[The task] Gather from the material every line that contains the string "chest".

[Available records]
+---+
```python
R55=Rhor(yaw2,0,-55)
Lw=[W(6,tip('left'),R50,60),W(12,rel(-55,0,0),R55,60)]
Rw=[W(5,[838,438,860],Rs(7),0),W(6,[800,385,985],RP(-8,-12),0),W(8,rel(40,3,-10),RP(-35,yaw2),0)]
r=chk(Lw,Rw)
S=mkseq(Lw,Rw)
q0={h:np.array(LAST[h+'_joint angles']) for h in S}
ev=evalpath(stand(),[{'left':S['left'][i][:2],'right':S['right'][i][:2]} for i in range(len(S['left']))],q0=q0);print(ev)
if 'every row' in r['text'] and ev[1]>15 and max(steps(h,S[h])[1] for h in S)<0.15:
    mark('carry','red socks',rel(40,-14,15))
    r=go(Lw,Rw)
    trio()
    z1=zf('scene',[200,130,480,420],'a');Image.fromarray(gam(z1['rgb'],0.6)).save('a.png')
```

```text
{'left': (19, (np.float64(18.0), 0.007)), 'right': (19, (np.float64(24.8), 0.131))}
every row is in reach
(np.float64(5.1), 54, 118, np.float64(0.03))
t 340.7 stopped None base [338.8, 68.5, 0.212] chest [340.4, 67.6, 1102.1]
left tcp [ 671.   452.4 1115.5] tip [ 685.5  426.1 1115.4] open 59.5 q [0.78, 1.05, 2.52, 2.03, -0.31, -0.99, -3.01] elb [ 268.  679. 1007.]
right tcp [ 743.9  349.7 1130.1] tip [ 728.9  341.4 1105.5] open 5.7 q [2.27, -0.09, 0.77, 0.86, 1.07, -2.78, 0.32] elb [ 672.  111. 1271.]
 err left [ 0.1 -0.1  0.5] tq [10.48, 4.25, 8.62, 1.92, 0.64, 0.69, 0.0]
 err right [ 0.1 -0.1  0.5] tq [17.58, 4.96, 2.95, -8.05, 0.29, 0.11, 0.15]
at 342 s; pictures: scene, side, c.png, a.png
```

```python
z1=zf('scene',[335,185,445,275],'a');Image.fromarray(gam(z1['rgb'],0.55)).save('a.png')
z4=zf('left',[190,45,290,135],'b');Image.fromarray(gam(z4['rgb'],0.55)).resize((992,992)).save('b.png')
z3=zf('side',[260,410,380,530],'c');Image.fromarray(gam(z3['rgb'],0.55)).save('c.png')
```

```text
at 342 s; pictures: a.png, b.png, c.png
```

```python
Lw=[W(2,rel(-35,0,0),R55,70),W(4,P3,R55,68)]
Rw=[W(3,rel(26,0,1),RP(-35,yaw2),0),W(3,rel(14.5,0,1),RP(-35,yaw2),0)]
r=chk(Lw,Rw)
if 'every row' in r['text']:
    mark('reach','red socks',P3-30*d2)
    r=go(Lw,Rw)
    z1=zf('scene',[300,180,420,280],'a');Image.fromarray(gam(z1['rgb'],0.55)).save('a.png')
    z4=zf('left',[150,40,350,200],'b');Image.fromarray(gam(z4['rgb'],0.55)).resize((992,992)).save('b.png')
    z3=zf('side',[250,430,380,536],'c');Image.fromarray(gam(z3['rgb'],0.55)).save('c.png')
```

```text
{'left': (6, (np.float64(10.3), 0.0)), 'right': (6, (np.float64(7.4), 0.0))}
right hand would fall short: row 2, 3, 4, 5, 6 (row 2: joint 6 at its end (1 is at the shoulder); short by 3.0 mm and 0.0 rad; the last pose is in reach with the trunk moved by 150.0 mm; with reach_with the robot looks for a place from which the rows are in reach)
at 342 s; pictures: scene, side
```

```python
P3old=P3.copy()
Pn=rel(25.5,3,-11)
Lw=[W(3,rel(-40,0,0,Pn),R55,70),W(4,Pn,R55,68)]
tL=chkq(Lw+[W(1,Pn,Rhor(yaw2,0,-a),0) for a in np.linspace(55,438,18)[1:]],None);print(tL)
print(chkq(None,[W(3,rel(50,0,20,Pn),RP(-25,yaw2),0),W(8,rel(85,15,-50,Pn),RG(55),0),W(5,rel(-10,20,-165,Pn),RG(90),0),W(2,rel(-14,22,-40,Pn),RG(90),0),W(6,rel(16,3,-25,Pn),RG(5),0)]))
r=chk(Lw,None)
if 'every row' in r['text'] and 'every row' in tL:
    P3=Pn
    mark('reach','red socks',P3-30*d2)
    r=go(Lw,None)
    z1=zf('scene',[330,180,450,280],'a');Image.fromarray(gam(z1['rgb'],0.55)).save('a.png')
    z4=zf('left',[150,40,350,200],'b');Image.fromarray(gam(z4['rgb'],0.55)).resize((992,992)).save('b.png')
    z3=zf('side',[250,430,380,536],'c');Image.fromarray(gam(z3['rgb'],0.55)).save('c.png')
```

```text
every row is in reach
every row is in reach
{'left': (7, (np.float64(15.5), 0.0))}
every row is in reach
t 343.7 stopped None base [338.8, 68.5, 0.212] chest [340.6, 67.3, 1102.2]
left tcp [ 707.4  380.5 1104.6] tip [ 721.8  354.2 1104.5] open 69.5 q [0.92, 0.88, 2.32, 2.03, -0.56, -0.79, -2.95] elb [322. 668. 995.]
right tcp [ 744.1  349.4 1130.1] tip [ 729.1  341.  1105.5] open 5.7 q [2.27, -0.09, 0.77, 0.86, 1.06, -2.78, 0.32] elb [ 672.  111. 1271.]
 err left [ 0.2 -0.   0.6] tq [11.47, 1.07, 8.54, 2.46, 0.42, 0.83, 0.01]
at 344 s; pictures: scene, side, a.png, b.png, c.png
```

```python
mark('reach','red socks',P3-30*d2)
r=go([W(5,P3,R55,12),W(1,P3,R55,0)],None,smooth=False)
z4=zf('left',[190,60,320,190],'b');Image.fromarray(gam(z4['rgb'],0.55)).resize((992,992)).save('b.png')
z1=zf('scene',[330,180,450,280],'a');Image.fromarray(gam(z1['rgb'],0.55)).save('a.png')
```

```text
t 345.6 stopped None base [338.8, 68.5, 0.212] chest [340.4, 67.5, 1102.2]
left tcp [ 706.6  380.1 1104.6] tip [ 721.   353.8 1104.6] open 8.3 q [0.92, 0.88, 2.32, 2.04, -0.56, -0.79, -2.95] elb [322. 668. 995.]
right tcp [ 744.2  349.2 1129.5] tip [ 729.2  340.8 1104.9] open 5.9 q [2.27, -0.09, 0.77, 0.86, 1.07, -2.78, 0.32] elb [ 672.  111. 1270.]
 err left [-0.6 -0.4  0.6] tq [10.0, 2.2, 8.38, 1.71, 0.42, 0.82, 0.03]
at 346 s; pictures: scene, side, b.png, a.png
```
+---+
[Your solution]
t 340.7 stopped None base [338.8, 68.5, 0.212] chest [340.4, 67.6, 1102.1]
t 343.7 stopped None base [338.8, 68.5, 0.212] chest [340.6, 67.3, 1102.2]
t 345.6 stopped None base [338.8, 68.5, 0.212] chest [340.4, 67.5, 1102.2]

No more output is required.